Canada corners new Rockie category

The U.K. leads the race going into this year’s Rockie Awards with 37 nominations, followed by Canada and the U.S. with 28 and 25, respectively.

The annual awards of the Banff World Television Festival revealed the last of its nominations on Monday, nodding to such notable British titles as the BBC political doc Age of Terror and the Channel 4 comedy Fonejacker, and to Canuck programs including Little Mosque on the Prairie and The Score’s Cabbie All Stars.

Canada has swept the nominations for one of the new Rockie categories, with three of the four nods for sports entertainment programming. CBC’s Hockey Day in Canada and Countdown to Beijing are up for the prize, along with Cabbie All Stars, an irreverent interview series. The awards have also added a best sports documentary program.

Canada also dominates cartoons, with four shows nominated in the animation category including the Oscar-nominated short I Met the Walrus, Studio B Productions’ Kit vs. Kat and Cuppa Coffee Studios’ Life’s a Zoo.tv ‘2D or Not 2D’.

Cuppa Coffee and its Zoo franchise scored a second nomination in the music/variety category for the episode ‘Dr D Plays House’. The stop-motion show, which airs on Teletoon, is a spoof on reality television and features original songs.

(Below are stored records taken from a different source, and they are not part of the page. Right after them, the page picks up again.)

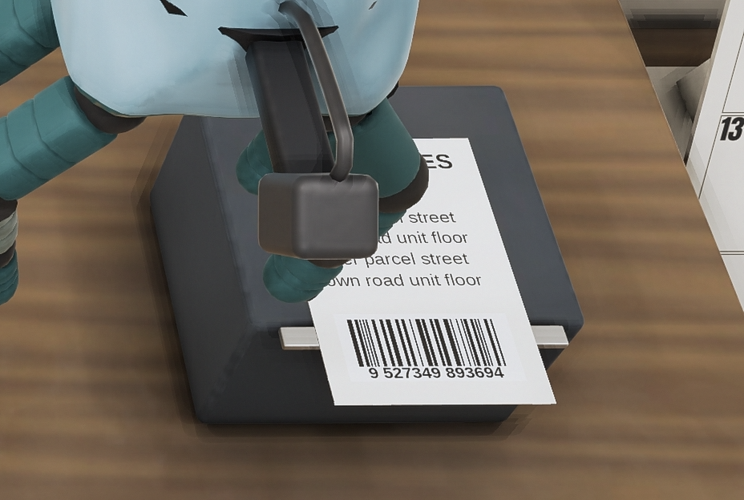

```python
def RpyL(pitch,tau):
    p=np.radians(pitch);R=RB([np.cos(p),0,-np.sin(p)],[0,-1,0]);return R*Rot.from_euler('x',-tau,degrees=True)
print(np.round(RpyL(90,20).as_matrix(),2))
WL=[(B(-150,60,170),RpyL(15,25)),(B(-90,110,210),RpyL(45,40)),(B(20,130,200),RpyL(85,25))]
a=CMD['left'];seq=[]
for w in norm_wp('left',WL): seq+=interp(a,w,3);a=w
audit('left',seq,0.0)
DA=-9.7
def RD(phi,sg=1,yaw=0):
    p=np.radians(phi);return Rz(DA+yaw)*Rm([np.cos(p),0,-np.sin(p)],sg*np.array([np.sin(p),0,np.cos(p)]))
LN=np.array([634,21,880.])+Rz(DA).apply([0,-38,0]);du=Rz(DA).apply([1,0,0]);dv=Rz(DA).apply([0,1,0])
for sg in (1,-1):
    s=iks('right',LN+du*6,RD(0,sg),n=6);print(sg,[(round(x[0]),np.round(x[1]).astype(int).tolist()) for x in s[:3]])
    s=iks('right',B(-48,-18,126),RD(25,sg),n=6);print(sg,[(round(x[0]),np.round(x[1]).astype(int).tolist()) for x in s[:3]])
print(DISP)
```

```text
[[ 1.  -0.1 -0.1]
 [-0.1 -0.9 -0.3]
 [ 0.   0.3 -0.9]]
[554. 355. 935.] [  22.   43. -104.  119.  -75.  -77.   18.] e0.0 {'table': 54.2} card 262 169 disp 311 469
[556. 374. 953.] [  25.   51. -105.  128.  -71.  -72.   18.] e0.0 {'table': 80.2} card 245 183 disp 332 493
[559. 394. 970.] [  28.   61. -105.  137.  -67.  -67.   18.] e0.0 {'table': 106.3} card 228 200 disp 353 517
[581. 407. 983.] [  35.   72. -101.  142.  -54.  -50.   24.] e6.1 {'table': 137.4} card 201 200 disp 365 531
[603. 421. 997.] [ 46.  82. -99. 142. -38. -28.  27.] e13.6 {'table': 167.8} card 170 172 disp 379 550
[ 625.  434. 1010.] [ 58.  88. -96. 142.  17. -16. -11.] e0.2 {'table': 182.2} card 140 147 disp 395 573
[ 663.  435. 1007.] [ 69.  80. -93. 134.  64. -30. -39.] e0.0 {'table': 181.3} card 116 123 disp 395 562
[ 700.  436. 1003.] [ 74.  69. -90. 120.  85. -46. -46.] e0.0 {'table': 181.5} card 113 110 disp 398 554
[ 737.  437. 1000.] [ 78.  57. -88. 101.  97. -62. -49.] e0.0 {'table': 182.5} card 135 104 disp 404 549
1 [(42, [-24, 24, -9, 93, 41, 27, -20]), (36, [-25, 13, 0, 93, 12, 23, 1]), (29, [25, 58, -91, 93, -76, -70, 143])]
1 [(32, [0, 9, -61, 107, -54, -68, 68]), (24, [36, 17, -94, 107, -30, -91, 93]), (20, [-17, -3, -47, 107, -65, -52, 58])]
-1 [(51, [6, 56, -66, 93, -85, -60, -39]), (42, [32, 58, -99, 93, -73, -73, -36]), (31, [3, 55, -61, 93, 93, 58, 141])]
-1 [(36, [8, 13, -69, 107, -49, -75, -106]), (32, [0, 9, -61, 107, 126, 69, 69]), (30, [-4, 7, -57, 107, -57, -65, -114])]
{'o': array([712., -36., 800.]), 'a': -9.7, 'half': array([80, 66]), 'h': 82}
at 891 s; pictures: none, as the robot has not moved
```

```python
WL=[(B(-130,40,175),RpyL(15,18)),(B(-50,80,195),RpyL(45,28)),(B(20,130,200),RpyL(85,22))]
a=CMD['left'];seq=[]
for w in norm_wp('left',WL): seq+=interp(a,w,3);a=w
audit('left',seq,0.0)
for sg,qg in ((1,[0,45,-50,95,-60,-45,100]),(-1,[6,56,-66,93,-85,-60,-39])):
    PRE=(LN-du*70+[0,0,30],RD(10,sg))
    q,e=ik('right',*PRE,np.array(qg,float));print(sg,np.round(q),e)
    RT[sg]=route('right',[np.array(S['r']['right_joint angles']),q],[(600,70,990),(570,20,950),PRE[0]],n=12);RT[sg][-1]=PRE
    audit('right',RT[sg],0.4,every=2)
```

The festival revealed its first round of nominations late last week, following up with the final categories including dramas and interactive on Monday.

‘The Banff World Television Awards category nominees selected this year represent not only outstanding TV programming but also celebrate the continuing evolution and innovation in the TV industry,’ said festival head Peter Vamos in a release.